In the moment I grasped that I hadn't really processed any of it. I felt myself shutting down all over again, gradually folding inward and pulling the blanket over my head before I realized what I was doing. I'd been so focused on work and getting to this show with a carload of new art that I hadn't really dealt with it at all. I'd avoided it,

classic Talia.

Hot tears spilled over my cheeks under the blanket. I hadn't wanted Richie to ruin this, but then I'd done everything wrong to let him. I would have to go home without the soldier and eventually, I knew, Richie would get his hands on me.

"He said he wants to hurt you?" Leo's tone was dark, and I jumped when it came from right beside me. I nodded exaggeratedly, hoping he could see it through the blanket. I heard him huff with anger beside me, then heard the phone flipping open again.

"Hello?" I heard Leo answer it and froze, my heart twisting in my chest. What if Richie lied to him, claimed to be my boyfriend?

"Don't talk to him," I hissed, but Leo moved away so I couldn't take the phone.

"She doesn't want to talk to you. You know that, don't you?"

I couldn't hear the other side of the conversation.

"I don't care how much you want to be part of her life, she told you to go away."

I waited for him to turn on me suddenly, enraged with me when Richie inevitably lied to him.

He laughed, unamused. "She doesn't have a boyfriend, and if she did, I'm replacing him. Stay away from her or I'll show you what kind of shit I did in Iraq."

This time, I could hear Richie for just a second. "You're a soldier?"

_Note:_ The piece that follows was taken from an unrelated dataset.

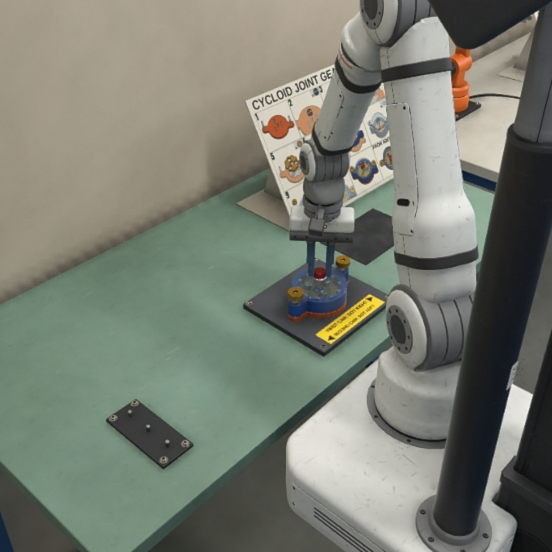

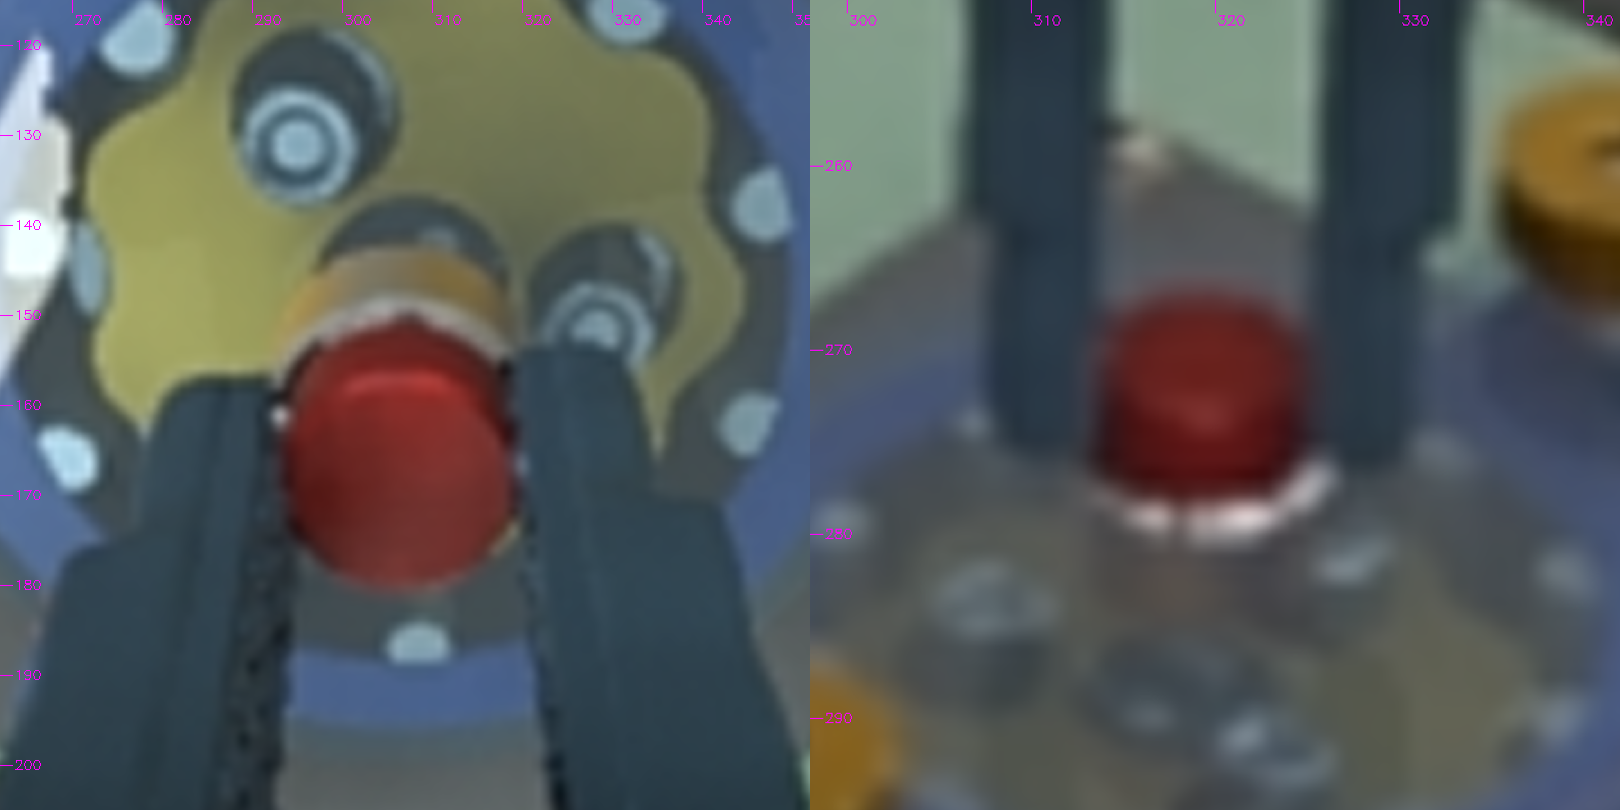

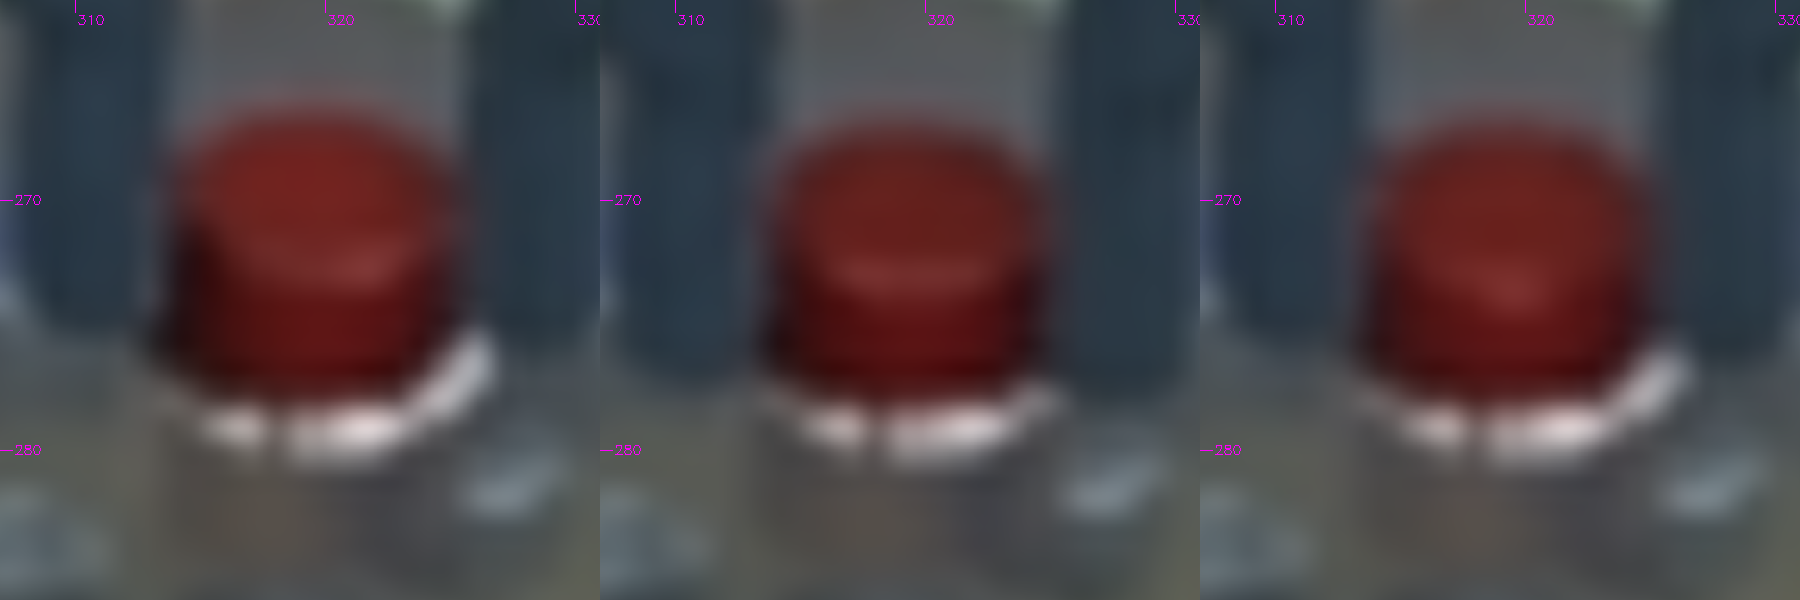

"I used to be," Leo's voice, normally warm and calming to me, was ice-tipped and dangerous. "But now I don't answer to anybody except myself and the devil, so don't fuck with her again or you'll find out exactly what that means."

I stared at him open-mouthed while he slammed my little pink flip-phone shut and dropped it carelessly onto the nightstand.

"Do not ever keep secrets from me," he barked. "If you're in danger, I need to know about it immediately. If he ever, ever bothers you in any way whatsoever, you need to tell me right away. Do I make myself clear?"

I closed my mouth and nodded.

"I'm not afraid of trouble, Talia. I've made a lot of it and plan to keep making more. I realize there will probably be more because of your work, it's fine. It draws people to you, and some of them will be bad. I don't mind busting a few heads from time to time. But you can't keep that kind of shit from me. Let me deal with it when it's in its infancy, not once it's already gotten to this point."